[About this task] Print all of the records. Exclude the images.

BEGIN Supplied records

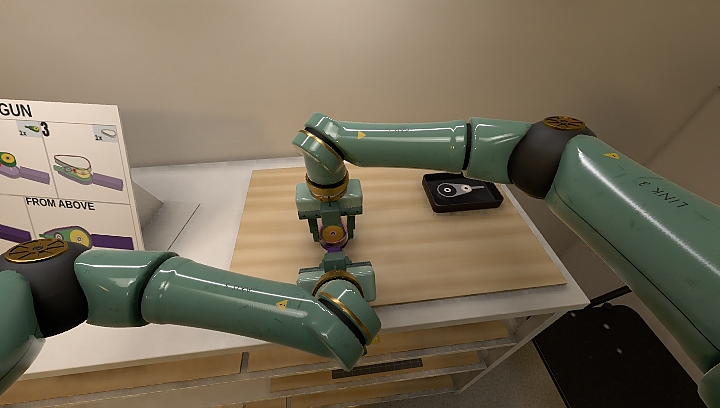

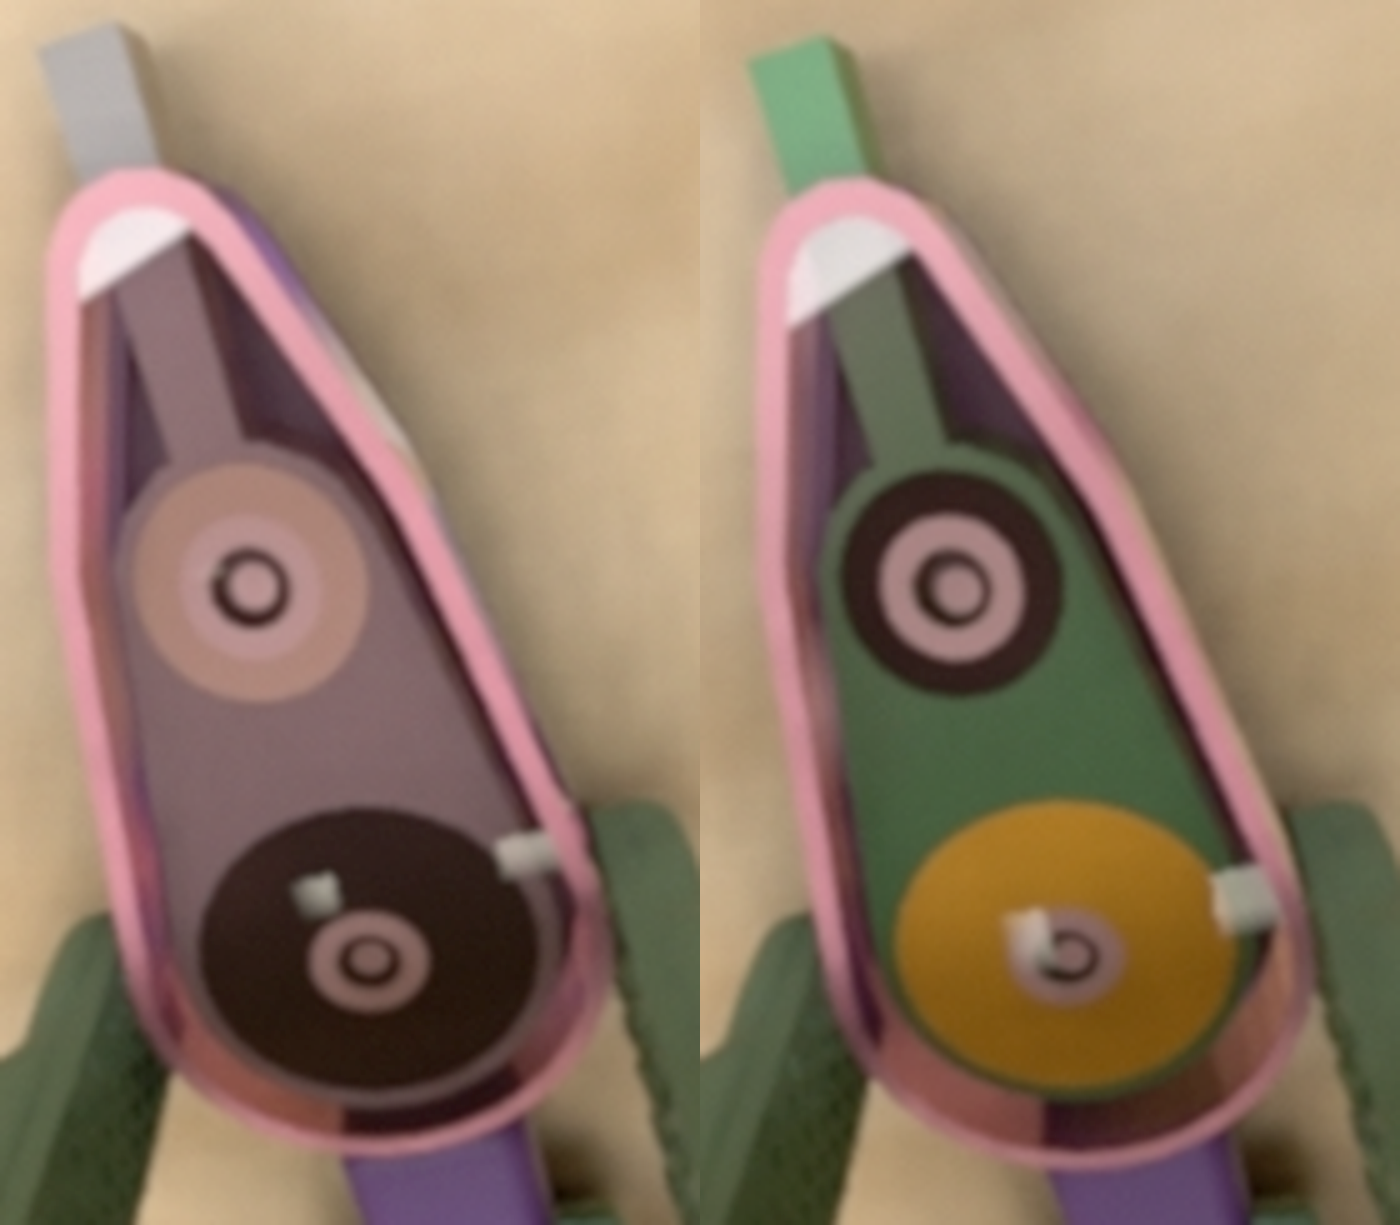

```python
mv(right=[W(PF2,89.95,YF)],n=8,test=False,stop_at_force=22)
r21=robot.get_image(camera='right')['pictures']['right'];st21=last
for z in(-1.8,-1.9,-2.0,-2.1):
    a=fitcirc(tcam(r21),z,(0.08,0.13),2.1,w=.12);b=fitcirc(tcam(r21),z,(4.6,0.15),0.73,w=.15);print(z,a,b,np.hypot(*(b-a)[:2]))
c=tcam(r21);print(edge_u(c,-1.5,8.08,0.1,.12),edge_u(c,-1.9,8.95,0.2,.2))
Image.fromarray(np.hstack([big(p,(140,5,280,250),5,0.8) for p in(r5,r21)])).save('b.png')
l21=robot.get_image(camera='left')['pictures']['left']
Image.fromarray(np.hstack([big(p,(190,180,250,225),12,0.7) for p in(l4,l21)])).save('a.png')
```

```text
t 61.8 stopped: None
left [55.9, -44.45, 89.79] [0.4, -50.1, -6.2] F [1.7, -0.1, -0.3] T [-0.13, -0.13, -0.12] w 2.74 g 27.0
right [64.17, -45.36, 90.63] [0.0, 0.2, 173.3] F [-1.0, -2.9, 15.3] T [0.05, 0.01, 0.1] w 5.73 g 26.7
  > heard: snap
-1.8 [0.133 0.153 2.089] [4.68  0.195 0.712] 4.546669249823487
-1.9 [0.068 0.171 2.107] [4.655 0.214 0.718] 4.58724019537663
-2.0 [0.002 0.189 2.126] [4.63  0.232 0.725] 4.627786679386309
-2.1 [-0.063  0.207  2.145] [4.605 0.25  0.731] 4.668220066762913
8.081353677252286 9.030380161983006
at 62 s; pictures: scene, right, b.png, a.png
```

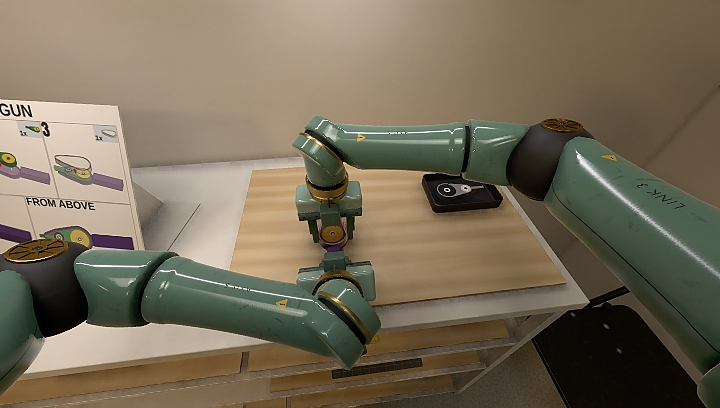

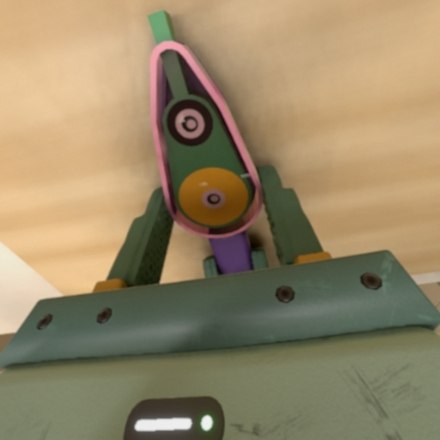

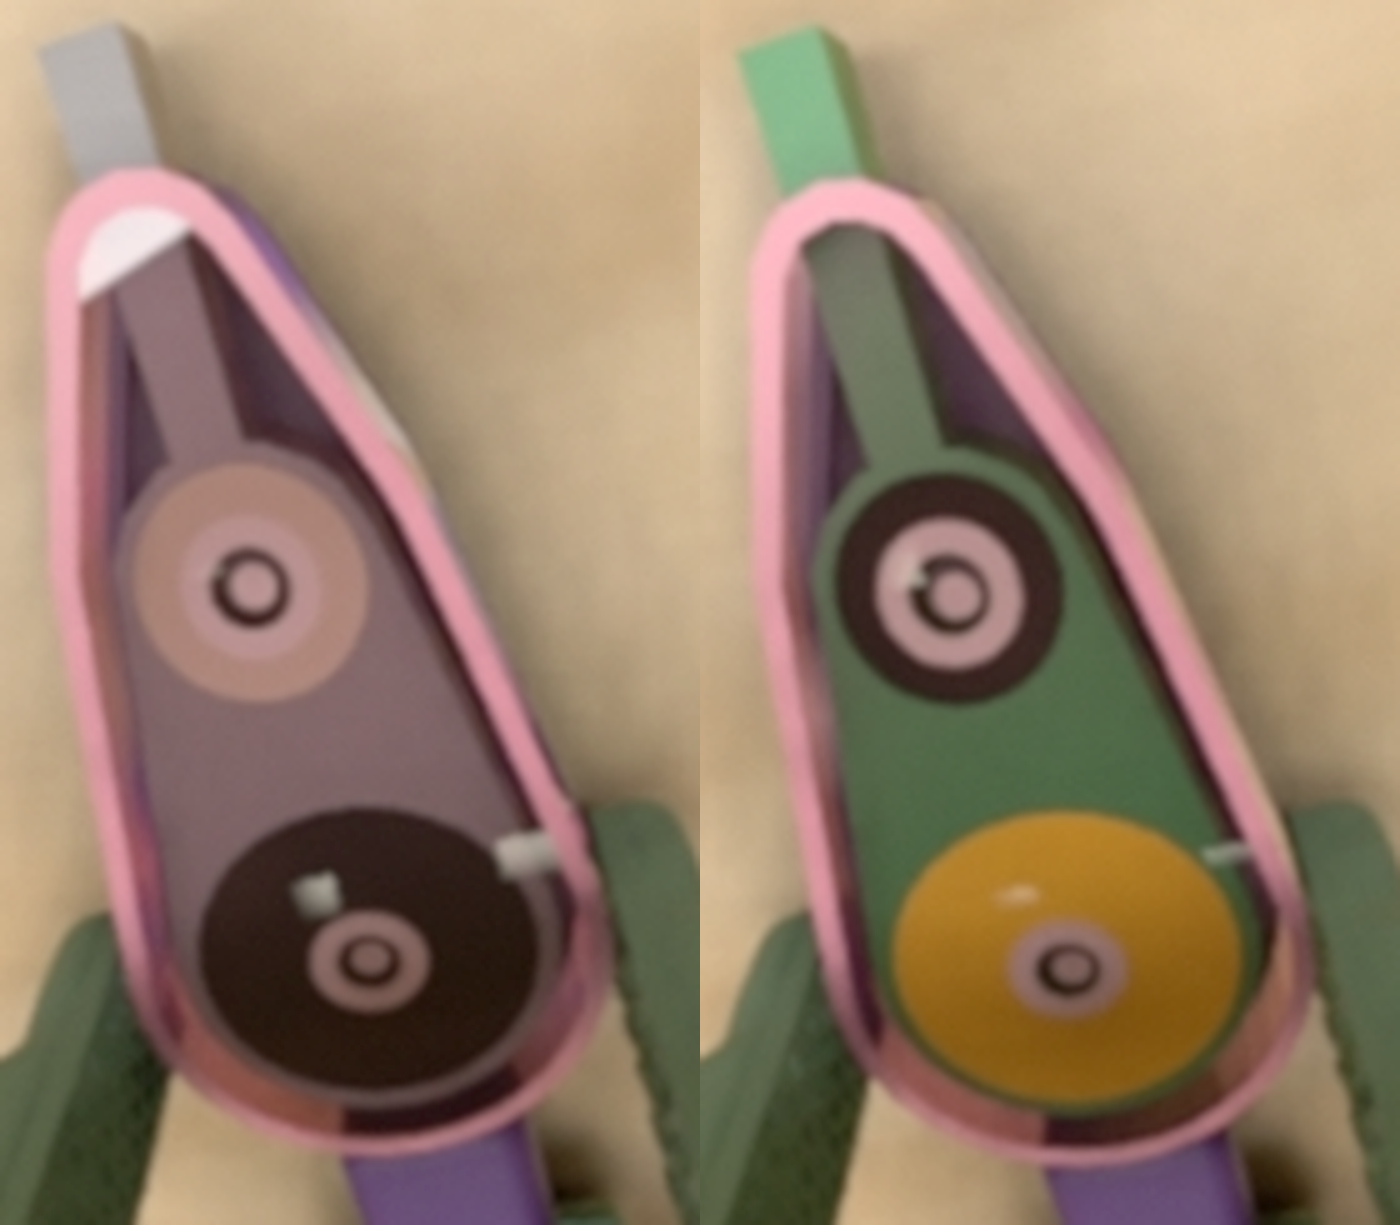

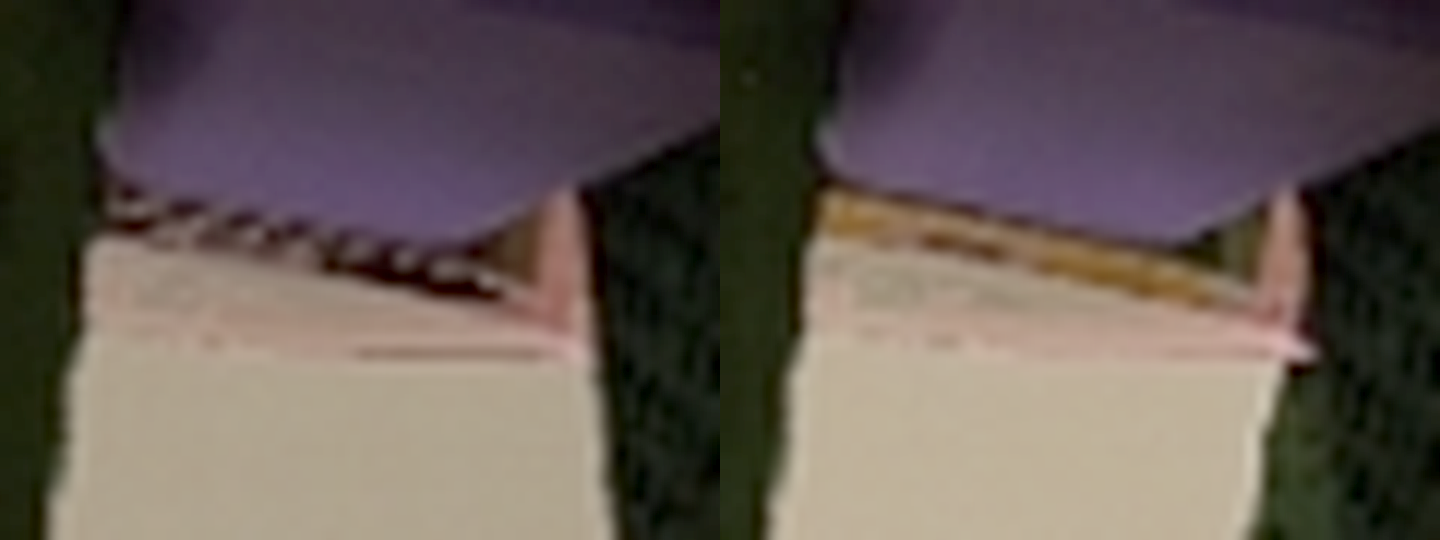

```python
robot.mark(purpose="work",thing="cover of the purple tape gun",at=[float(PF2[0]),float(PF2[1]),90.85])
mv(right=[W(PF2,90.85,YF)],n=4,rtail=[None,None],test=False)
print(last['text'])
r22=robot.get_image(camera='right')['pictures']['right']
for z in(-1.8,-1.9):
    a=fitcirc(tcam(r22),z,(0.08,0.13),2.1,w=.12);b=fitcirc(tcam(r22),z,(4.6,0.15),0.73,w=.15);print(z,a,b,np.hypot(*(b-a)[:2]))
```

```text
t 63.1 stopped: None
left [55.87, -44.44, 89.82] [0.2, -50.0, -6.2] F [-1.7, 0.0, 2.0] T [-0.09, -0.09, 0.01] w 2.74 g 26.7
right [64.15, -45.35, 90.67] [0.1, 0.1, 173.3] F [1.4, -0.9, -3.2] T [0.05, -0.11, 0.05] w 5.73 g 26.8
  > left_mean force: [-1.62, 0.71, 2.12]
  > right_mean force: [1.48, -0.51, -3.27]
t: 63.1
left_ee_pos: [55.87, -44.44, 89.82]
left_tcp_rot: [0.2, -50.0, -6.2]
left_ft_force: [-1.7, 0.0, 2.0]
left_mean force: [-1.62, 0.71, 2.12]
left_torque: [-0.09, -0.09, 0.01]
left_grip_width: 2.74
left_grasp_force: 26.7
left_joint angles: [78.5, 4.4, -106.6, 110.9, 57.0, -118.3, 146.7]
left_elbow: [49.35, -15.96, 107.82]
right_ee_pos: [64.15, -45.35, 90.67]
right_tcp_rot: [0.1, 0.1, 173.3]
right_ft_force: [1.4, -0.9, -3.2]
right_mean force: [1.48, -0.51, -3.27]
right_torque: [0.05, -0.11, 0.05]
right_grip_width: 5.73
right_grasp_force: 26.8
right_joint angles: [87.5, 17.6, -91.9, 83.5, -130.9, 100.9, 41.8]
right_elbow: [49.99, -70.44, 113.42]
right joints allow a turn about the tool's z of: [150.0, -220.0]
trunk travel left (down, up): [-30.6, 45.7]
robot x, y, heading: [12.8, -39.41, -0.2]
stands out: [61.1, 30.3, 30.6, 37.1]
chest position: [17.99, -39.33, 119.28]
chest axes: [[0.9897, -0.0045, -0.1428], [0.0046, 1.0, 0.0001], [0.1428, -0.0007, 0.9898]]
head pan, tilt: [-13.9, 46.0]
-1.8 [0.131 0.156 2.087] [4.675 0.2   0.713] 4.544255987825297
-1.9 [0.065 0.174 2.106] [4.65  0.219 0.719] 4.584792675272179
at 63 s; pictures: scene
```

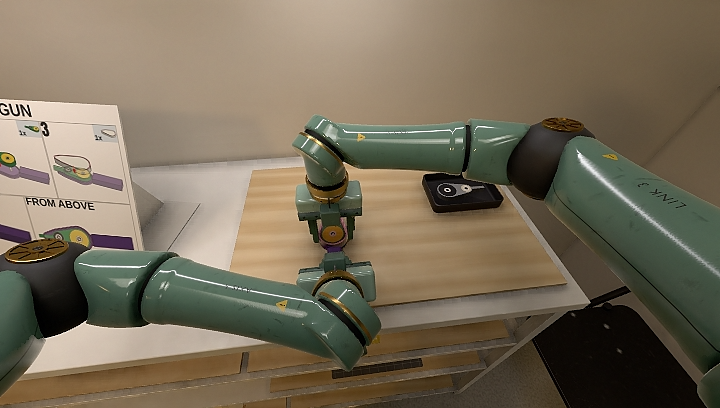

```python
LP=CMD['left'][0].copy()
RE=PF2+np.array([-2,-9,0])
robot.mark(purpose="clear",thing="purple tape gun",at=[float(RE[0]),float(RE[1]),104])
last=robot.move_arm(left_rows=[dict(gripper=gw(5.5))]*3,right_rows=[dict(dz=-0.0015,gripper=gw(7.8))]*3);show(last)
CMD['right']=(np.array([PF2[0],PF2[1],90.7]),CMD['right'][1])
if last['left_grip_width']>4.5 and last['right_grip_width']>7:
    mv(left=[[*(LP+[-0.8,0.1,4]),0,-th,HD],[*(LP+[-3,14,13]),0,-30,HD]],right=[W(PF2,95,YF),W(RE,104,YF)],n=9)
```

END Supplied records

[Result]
```python
mv(right=[W(PF2,89.95,YF)],n=8,test=False,stop_at_force=22)
r21=robot.get_image(camera='right')['pictures']['right'];st21=last
for z in(-1.8,-1.9,-2.0,-2.1):
    a=fitcirc(tcam(r21),z,(0.08,0.13),2.1,w=.12);b=fitcirc(tcam(r21),z,(4.6,0.15),0.73,w=.15);print(z,a,b,np.hypot(*(b-a)[:2]))
c=tcam(r21);print(edge_u(c,-1.5,8.08,0.1,.12),edge_u(c,-1.9,8.95,0.2,.2))
Image.fromarray(np.hstack([big(p,(140,5,280,250),5,0.8) for p in(r5,r21)])).save('b.png')
l21=robot.get_image(camera='left')['pictures']['left']
Image.fromarray(np.hstack([big(p,(190,180,250,225),12,0.7) for p in(l4,l21)])).save('a.png')
```

```text
t 61.8 stopped: None
left [55.9, -44.45, 89.79] [0.4, -50.1, -6.2] F [1.7, -0.1, -0.3] T [-0.13, -0.13, -0.12] w 2.74 g 27.0
right [64.17, -45.36, 90.63] [0.0, 0.2, 173.3] F [-1.0, -2.9, 15.3] T [0.05, 0.01, 0.1] w 5.73 g 26.7
  > heard: snap
-1.8 [0.133 0.153 2.089] [4.68  0.195 0.712] 4.546669249823487
-1.9 [0.068 0.171 2.107] [4.655 0.214 0.718] 4.58724019537663
-2.0 [0.002 0.189 2.126] [4.63  0.232 0.725] 4.627786679386309
-2.1 [-0.063  0.207  2.145] [4.605 0.25  0.731] 4.668220066762913
8.081353677252286 9.030380161983006
at 62 s; pictures: scene, right, b.png, a.png
```





```python
robot.mark(purpose="work",thing="cover of the purple tape gun",at=[float(PF2[0]),float(PF2[1]),90.85])
mv(right=[W(PF2,90.85,YF)],n=4,rtail=[None,None],test=False)
print(last['text'])
r22=robot.get_image(camera='right')['pictures']['right']
for z in(-1.8,-1.9):
    a=fitcirc(tcam(r22),z,(0.08,0.13),2.1,w=.12);b=fitcirc(tcam(r22),z,(4.6,0.15),0.73,w=.15);print(z,a,b,np.hypot(*(b-a)[:2]))
```

```text
t 63.1 stopped: None
left [55.87, -44.44, 89.82] [0.2, -50.0, -6.2] F [-1.7, 0.0, 2.0] T [-0.09, -0.09, 0.01] w 2.74 g 26.7
right [64.15, -45.35, 90.67] [0.1, 0.1, 173.3] F [1.4, -0.9, -3.2] T [0.05, -0.11, 0.05] w 5.73 g 26.8
  > left_mean force: [-1.62, 0.71, 2.12]
  > right_mean force: [1.48, -0.51, -3.27]
t: 63.1
left_ee_pos: [55.87, -44.44, 89.82]
left_tcp_rot: [0.2, -50.0, -6.2]
left_ft_force: [-1.7, 0.0, 2.0]
left_mean force: [-1.62, 0.71, 2.12]
left_torque: [-0.09, -0.09, 0.01]
left_grip_width: 2.74
left_grasp_force: 26.7
left_joint angles: [78.5, 4.4, -106.6, 110.9, 57.0, -118.3, 146.7]
left_elbow: [49.35, -15.96, 107.82]
right_ee_pos: [64.15, -45.35, 90.67]
right_tcp_rot: [0.1, 0.1, 173.3]
right_ft_force: [1.4, -0.9, -3.2]
right_mean force: [1.48, -0.51, -3.27]
right_torque: [0.05, -0.11, 0.05]
right_grip_width: 5.73
right_grasp_force: 26.8
right_joint angles: [87.5, 17.6, -91.9, 83.5, -130.9, 100.9, 41.8]
right_elbow: [49.99, -70.44, 113.42]
right joints allow a turn about the tool's z of: [150.0, -220.0]
trunk travel left (down, up): [-30.6, 45.7]
robot x, y, heading: [12.8, -39.41, -0.2]
stands out: [61.1, 30.3, 30.6, 37.1]
chest position: [17.99, -39.33, 119.28]
chest axes: [[0.9897, -0.0045, -0.1428], [0.0046, 1.0, 0.0001], [0.1428, -0.0007, 0.9898]]
head pan, tilt: [-13.9, 46.0]
-1.8 [0.131 0.156 2.087] [4.675 0.2   0.713] 4.544255987825297
-1.9 [0.065 0.174 2.106] [4.65  0.219 0.719] 4.584792675272179
at 63 s; pictures: scene
```


```python
LP=CMD['left'][0].copy()
RE=PF2+np.array([-2,-9,0])
robot.mark(purpose="clear",thing="purple tape gun",at=[float(RE[0]),float(RE[1]),104])
last=robot.move_arm(left_rows=[dict(gripper=gw(5.5))]*3,right_rows=[dict(dz=-0.0015,gripper=gw(7.8))]*3);show(last)
CMD['right']=(np.array([PF2[0],PF2[1],90.7]),CMD['right'][1])
if last['left_grip_width']>4.5 and last['right_grip_width']>7:
    mv(left=[[*(LP+[-0.8,0.1,4]),0,-th,HD],[*(LP+[-3,14,13]),0,-30,HD]],right=[W(PF2,95,YF),W(RE,104,YF)],n=9)
```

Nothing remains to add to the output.